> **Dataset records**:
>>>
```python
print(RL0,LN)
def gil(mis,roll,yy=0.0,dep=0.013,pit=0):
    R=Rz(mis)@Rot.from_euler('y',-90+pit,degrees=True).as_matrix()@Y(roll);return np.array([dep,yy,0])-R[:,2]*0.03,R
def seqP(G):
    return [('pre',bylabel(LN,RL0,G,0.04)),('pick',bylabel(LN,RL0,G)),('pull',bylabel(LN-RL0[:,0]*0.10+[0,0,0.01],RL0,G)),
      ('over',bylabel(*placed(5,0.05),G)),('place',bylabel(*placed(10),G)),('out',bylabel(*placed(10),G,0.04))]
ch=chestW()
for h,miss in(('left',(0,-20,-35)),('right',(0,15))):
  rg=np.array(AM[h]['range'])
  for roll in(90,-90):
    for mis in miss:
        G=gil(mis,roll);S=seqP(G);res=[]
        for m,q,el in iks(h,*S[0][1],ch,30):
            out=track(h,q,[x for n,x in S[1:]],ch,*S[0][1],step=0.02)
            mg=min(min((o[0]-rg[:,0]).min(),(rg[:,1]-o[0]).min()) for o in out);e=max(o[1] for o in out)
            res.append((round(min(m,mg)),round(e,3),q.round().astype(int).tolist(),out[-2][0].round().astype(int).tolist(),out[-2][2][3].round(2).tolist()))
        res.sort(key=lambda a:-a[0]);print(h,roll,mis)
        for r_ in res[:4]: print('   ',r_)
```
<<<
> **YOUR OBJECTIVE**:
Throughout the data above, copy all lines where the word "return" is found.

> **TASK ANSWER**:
    R=Rz(mis)@Rot.from_euler('y',-90+pit,degrees=True).as_matrix()@Y(roll);return np.array([dep,yy,0])-R[:,2]*0.03,R
    return [('pre',bylabel(LN,RL0,G,0.04)),('pick',bylabel(LN,RL0,G)),('pull',bylabel(LN-RL0[:,0]*0.10+[0,0,0.01],RL0,G)),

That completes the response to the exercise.